Coffee: A Multi-Species World

 
 

Welcome to Coffee, Decoded, the Specialty Coffee Association’s weekly column on science, research, and all things coffee knowledge. Each week, PETER GIULIANO answers complex coffee questions, interprets new research, and dives deep into the science, putting it all in a fun, understandable format.  

 

Coffee: A Multi-Species World

A poster about Coffea arabica’s discovery in Ethiopia (Abyssinia) and transfer to Yemen. Photo taken by Jeff Hann at Tomoca Coffee in Addis Ababa, Ethiopia. 

The topic of species is a charged one in coffee circles. To outsiders, this might be surprising: Why should biological taxonomy, of all things, be of importance to the people who grow, roast, and brew coffee? 

It wasn’t always so. When coffee was first discovered, roasted, and brewed, there was only one “kind” of coffee, and it was associated with the country we now call Yemen. Though coffee was brought to Yemen from neighboring Ethiopia, the Yemeni were the first to commercialize the crop and sell it to outsiders. Hence, coffee was known as “The Wine of Arabia” due to Yemen’s position on the southern tip of the Arabian Peninsula.
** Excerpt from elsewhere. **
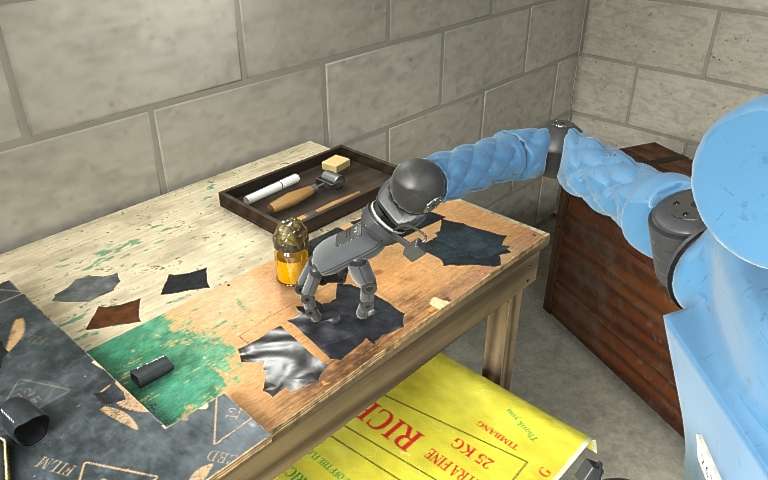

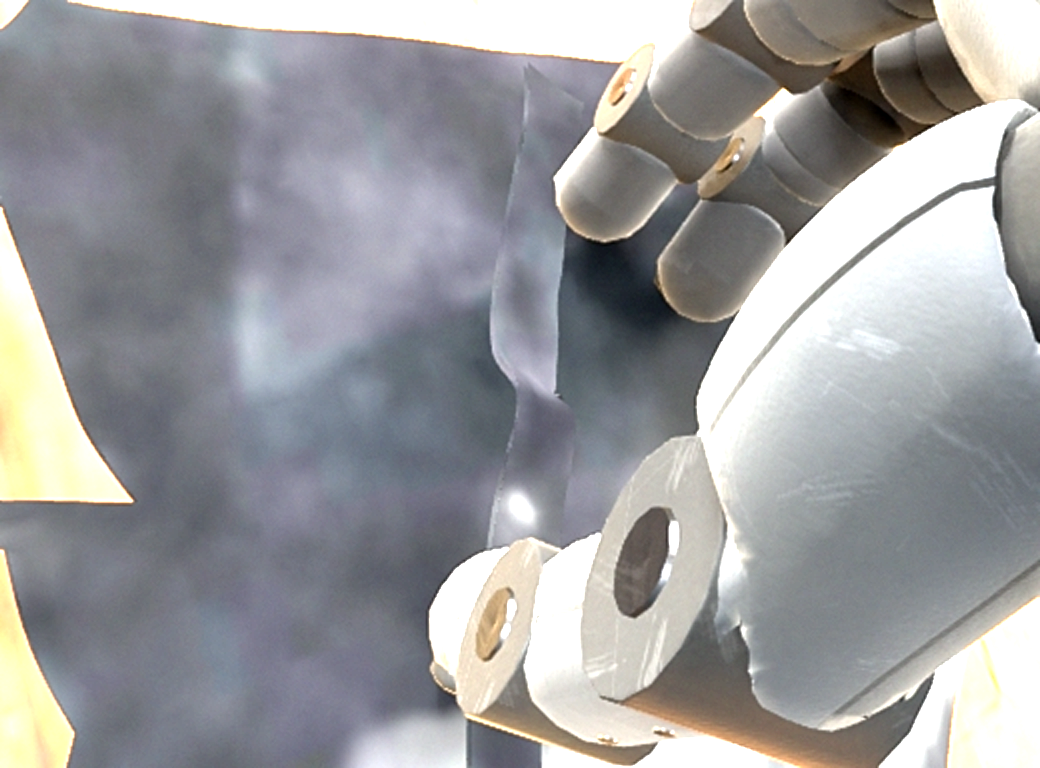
When Carl Linneus, inventor of our modern system of binomial botanical taxonomy, published his masterwork Species Plantarum in 1753, he included coffee in his list of plants. And he called it Coffea arabica. Coffee was Arabian, and was called arabica, and that was that.  

This all changed during a single four-year period in the late 1800s.  

In the early 1860s, African coffee-growers began to notice a rust-colored fungal growth on coffee plants, which could destroy a healthy coffee tree in a single year. The disease became known as “coffee leaf rust” and, tragically, the disease struck the island of Sri Lanka (then known as Ceylon) hard in 1867. That year, the entire Ceylon coffee crop was devastated, never to recover. Even worse, the disease began to appear in coffee plantations on the island of Java, the world’s largest coffee producer. It was the first ever global threat to the coffee industry, and it was serious. It looked like it might be the end. 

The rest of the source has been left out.